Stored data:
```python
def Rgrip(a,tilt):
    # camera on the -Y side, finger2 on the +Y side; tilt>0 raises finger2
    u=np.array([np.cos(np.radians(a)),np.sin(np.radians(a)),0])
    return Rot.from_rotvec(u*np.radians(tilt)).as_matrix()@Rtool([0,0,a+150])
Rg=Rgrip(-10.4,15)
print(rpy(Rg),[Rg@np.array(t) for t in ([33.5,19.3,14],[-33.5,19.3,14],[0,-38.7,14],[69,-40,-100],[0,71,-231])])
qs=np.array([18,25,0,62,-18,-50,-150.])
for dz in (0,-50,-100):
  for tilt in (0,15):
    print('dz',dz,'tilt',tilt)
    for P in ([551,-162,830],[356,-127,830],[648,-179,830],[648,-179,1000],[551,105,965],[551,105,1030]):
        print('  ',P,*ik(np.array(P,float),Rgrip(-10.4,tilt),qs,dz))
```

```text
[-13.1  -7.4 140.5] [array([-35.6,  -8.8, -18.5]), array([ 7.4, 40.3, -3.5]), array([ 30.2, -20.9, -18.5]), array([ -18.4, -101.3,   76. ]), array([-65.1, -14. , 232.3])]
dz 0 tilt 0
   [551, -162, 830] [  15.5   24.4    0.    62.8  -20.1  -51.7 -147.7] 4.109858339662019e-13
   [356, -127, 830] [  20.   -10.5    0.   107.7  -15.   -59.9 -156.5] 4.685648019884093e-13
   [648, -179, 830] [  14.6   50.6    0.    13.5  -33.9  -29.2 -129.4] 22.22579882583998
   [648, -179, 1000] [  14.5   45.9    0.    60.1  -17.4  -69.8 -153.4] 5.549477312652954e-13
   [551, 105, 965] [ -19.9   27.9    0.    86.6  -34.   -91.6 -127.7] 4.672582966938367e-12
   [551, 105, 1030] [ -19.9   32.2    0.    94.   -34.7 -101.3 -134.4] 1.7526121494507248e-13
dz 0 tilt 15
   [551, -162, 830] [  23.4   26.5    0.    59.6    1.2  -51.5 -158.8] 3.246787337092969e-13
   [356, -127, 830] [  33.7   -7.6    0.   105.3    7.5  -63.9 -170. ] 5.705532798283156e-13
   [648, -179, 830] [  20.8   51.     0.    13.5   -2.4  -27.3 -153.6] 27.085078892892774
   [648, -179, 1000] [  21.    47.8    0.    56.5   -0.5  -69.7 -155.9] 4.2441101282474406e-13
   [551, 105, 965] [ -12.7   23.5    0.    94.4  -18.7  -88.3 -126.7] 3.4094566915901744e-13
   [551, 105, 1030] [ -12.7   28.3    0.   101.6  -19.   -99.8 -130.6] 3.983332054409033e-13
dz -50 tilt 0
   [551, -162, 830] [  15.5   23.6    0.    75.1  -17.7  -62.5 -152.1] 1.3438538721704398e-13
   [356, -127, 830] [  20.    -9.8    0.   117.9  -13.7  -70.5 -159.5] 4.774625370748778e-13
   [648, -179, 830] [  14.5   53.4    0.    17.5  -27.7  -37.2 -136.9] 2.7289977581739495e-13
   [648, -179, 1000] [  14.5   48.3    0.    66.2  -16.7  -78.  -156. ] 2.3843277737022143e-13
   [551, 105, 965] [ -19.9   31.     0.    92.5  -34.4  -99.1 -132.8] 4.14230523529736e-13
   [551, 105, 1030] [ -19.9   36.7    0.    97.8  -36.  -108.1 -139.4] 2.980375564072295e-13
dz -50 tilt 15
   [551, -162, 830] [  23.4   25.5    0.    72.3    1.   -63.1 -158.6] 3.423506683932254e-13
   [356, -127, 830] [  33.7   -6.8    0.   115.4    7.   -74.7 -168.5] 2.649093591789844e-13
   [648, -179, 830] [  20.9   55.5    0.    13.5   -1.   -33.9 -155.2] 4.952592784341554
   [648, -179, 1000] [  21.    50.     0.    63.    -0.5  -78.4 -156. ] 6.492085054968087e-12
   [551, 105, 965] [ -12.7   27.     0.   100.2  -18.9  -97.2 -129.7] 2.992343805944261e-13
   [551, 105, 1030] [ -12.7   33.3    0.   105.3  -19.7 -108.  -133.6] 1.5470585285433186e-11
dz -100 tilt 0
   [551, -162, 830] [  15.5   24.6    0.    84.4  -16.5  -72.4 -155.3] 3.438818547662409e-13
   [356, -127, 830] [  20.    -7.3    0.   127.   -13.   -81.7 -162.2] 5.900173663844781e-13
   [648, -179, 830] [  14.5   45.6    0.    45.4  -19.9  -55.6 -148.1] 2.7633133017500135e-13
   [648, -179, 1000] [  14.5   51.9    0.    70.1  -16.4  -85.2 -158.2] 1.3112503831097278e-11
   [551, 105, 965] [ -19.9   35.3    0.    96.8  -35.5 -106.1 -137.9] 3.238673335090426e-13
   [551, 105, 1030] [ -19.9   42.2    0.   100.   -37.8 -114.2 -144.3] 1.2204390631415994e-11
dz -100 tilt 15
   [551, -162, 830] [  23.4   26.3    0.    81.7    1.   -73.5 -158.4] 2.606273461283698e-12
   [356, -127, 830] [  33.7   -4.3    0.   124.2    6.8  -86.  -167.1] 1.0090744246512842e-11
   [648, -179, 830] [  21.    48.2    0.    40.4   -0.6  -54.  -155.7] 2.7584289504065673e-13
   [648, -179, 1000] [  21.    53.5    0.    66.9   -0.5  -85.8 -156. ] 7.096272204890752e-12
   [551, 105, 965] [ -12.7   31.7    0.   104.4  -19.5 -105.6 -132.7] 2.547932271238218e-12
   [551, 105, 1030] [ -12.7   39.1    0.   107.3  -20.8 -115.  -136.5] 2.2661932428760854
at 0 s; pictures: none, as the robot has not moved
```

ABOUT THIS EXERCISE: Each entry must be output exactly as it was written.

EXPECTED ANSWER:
```python
def Rgrip(a,tilt):
    # camera on the -Y side, finger2 on the +Y side; tilt>0 raises finger2
    u=np.array([np.cos(np.radians(a)),np.sin(np.radians(a)),0])
    return Rot.from_rotvec(u*np.radians(tilt)).as_matrix()@Rtool([0,0,a+150])
Rg=Rgrip(-10.4,15)
print(rpy(Rg),[Rg@np.array(t) for t in ([33.5,19.3,14],[-33.5,19.3,14],[0,-38.7,14],[69,-40,-100],[0,71,-231])])
qs=np.array([18,25,0,62,-18,-50,-150.])
for dz in (0,-50,-100):
  for tilt in (0,15):
    print('dz',dz,'tilt',tilt)
    for P in ([551,-162,830],[356,-127,830],[648,-179,830],[648,-179,1000],[551,105,965],[551,105,1030]):
        print('  ',P,*ik(np.array(P,float),Rgrip(-10.4,tilt),qs,dz))
```

```text
[-13.1  -7.4 140.5] [array([-35.6,  -8.8, -18.5]), array([ 7.4, 40.3, -3.5]), array([ 30.2, -20.9, -18.5]), array([ -18.4, -101.3,   76. ]), array([-65.1, -14. , 232.3])]
dz 0 tilt 0
   [551, -162, 830] [  15.5   24.4    0.    62.8  -20.1  -51.7 -147.7] 4.109858339662019e-13
   [356, -127, 830] [  20.   -10.5    0.   107.7  -15.   -59.9 -156.5] 4.685648019884093e-13
   [648, -179, 830] [  14.6   50.6    0.    13.5  -33.9  -29.2 -129.4] 22.22579882583998
   [648, -179, 1000] [  14.5   45.9    0.    60.1  -17.4  -69.8 -153.4] 5.549477312652954e-13
   [551, 105, 965] [ -19.9   27.9    0.    86.6  -34.   -91.6 -127.7] 4.672582966938367e-12
   [551, 105, 1030] [ -19.9   32.2    0.    94.   -34.7 -101.3 -134.4] 1.7526121494507248e-13
dz 0 tilt 15
   [551, -162, 830] [  23.4   26.5    0.    59.6    1.2  -51.5 -158.8] 3.246787337092969e-13
   [356, -127, 830] [  33.7   -7.6    0.   105.3    7.5  -63.9 -170. ] 5.705532798283156e-13
   [648, -179, 830] [  20.8   51.     0.    13.5   -2.4  -27.3 -153.6] 27.085078892892774
   [648, -179, 1000] [  21.    47.8    0.    56.5   -0.5  -69.7 -155.9] 4.2441101282474406e-13
   [551, 105, 965] [ -12.7   23.5    0.    94.4  -18.7  -88.3 -126.7] 3.4094566915901744e-13
   [551, 105, 1030] [ -12.7   28.3    0.   101.6  -19.   -99.8 -130.6] 3.983332054409033e-13
dz -50 tilt 0
   [551, -162, 830] [  15.5   23.6    0.    75.1  -17.7  -62.5 -152.1] 1.3438538721704398e-13
   [356, -127, 830] [  20.    -9.8    0.   117.9  -13.7  -70.5 -159.5] 4.774625370748778e-13
   [648, -179, 830] [  14.5   53.4    0.    17.5  -27.7  -37.2 -136.9] 2.7289977581739495e-13
   [648, -179, 1000] [  14.5   48.3    0.    66.2  -16.7  -78.  -156. ] 2.3843277737022143e-13
   [551, 105, 965] [ -19.9   31.     0.    92.5  -34.4  -99.1 -132.8] 4.14230523529736e-13
   [551, 105, 1030] [ -19.9   36.7    0.    97.8  -36.  -108.1 -139.4] 2.980375564072295e-13
dz -50 tilt 15
   [551, -162, 830] [  23.4   25.5    0.    72.3    1.   -63.1 -158.6] 3.423506683932254e-13
   [356, -127, 830] [  33.7   -6.8    0.   115.4    7.   -74.7 -168.5] 2.649093591789844e-13
   [648, -179, 830] [  20.9   55.5    0.    13.5   -1.   -33.9 -155.2] 4.952592784341554
   [648, -179, 1000] [  21.    50.     0.    63.    -0.5  -78.4 -156. ] 6.492085054968087e-12
   [551, 105, 965] [ -12.7   27.     0.   100.2  -18.9  -97.2 -129.7] 2.992343805944261e-13
   [551, 105, 1030] [ -12.7   33.3    0.   105.3  -19.7 -108.  -133.6] 1.5470585285433186e-11
dz -100 tilt 0
   [551, -162, 830] [  15.5   24.6    0.    84.4  -16.5  -72.4 -155.3] 3.438818547662409e-13
   [356, -127, 830] [  20.    -7.3    0.   127.   -13.   -81.7 -162.2] 5.900173663844781e-13
   [648, -179, 830] [  14.5   45.6    0.    45.4  -19.9  -55.6 -148.1] 2.7633133017500135e-13
   [648, -179, 1000] [  14.5   51.9    0.    70.1  -16.4  -85.2 -158.2] 1.3112503831097278e-11
   [551, 105, 965] [ -19.9   35.3    0.    96.8  -35.5 -106.1 -137.9] 3.238673335090426e-13
   [551, 105, 1030] [ -19.9   42.2    0.   100.   -37.8 -114.2 -144.3] 1.2204390631415994e-11
dz -100 tilt 15
   [551, -162, 830] [  23.4   26.3    0.    81.7    1.   -73.5 -158.4] 2.606273461283698e-12
   [356, -127, 830] [  33.7   -4.3    0.   124.2    6.8  -86.  -167.1] 1.0090744246512842e-11
   [648, -179, 830] [  21.    48.2    0.    40.4   -0.6  -54.  -155.7] 2.7584289504065673e-13
   [648, -179, 1000] [  21.    53.5    0.    66.9   -0.5  -85.8 -156. ] 7.096272204890752e-12
   [551, 105, 965] [ -12.7   31.7    0.   104.4  -19.5 -105.6 -132.7] 2.547932271238218e-12
   [551, 105, 1030] [ -12.7   39.1    0.   107.3  -20.8 -115.  -136.5] 2.2661932428760854
at 0 s; pictures: none, as the robot has not moved
```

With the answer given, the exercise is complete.